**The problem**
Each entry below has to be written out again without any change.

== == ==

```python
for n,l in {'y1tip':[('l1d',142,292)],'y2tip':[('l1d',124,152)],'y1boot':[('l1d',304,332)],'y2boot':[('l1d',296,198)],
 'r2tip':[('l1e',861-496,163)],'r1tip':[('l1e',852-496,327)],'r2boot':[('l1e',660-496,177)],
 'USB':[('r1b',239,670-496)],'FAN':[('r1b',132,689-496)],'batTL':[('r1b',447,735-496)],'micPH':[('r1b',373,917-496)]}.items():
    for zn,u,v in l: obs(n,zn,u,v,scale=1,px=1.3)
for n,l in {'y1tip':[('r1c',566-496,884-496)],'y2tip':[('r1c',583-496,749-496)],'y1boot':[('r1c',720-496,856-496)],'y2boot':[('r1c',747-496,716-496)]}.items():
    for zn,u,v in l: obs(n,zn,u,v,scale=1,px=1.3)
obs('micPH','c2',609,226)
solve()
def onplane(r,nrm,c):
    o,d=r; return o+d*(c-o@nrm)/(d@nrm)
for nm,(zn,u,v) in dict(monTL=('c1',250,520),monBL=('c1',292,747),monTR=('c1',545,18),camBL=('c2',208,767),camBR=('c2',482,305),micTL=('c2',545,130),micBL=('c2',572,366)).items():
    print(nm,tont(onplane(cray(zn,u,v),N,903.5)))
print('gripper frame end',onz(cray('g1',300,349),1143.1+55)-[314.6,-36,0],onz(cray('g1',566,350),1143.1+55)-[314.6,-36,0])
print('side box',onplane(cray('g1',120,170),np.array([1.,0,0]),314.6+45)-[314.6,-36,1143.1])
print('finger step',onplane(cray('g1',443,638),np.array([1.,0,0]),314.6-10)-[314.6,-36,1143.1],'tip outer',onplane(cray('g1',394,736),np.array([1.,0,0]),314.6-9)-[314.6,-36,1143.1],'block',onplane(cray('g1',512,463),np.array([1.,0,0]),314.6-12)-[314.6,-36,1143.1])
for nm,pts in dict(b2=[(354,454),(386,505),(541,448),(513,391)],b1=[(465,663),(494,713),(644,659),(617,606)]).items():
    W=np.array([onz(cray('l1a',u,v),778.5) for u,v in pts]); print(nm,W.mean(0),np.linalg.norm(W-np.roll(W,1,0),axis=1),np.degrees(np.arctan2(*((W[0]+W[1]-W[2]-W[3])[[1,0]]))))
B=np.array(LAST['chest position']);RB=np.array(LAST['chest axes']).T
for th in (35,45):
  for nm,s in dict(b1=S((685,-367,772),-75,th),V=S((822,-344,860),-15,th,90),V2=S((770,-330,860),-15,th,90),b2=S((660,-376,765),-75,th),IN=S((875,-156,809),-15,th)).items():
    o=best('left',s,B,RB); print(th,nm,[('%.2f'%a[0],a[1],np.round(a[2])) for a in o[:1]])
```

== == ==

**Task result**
```python
for n,l in {'y1tip':[('l1d',142,292)],'y2tip':[('l1d',124,152)],'y1boot':[('l1d',304,332)],'y2boot':[('l1d',296,198)],
 'r2tip':[('l1e',861-496,163)],'r1tip':[('l1e',852-496,327)],'r2boot':[('l1e',660-496,177)],
 'USB':[('r1b',239,670-496)],'FAN':[('r1b',132,689-496)],'batTL':[('r1b',447,735-496)],'micPH':[('r1b',373,917-496)]}.items():
    for zn,u,v in l: obs(n,zn,u,v,scale=1,px=1.3)
for n,l in {'y1tip':[('r1c',566-496,884-496)],'y2tip':[('r1c',583-496,749-496)],'y1boot':[('r1c',720-496,856-496)],'y2boot':[('r1c',747-496,716-496)]}.items():
    for zn,u,v in l: obs(n,zn,u,v,scale=1,px=1.3)
obs('micPH','c2',609,226)
solve()
def onplane(r,nrm,c):
    o,d=r; return o+d*(c-o@nrm)/(d@nrm)
for nm,(zn,u,v) in dict(monTL=('c1',250,520),monBL=('c1',292,747),monTR=('c1',545,18),camBL=('c2',208,767),camBR=('c2',482,305),micTL=('c2',545,130),micBL=('c2',572,366)).items():
    print(nm,tont(onplane(cray(zn,u,v),N,903.5)))
print('gripper frame end',onz(cray('g1',300,349),1143.1+55)-[314.6,-36,0],onz(cray('g1',566,350),1143.1+55)-[314.6,-36,0])
print('side box',onplane(cray('g1',120,170),np.array([1.,0,0]),314.6+45)-[314.6,-36,1143.1])
print('finger step',onplane(cray('g1',443,638),np.array([1.,0,0]),314.6-10)-[314.6,-36,1143.1],'tip outer',onplane(cray('g1',394,736),np.array([1.,0,0]),314.6-9)-[314.6,-36,1143.1],'block',onplane(cray('g1',512,463),np.array([1.,0,0]),314.6-12)-[314.6,-36,1143.1])
for nm,pts in dict(b2=[(354,454),(386,505),(541,448),(513,391)],b1=[(465,663),(494,713),(644,659),(617,606)]).items():
    W=np.array([onz(cray('l1a',u,v),778.5) for u,v in pts]); print(nm,W.mean(0),np.linalg.norm(W-np.roll(W,1,0),axis=1),np.degrees(np.arctan2(*((W[0]+W[1]-W[2]-W[3])[[1,0]]))))
B=np.array(LAST['chest position']);RB=np.array(LAST['chest axes']).T
for th in (35,45):
  for nm,s in dict(b1=S((685,-367,772),-75,th),V=S((822,-344,860),-15,th,90),V2=S((770,-330,860),-15,th,90),b2=S((660,-376,765),-75,th),IN=S((875,-156,809),-15,th)).items():
    o=best('left',s,B,RB); print(th,nm,[('%.2f'%a[0],a[1],np.round(a[2])) for a in o[:1]])
```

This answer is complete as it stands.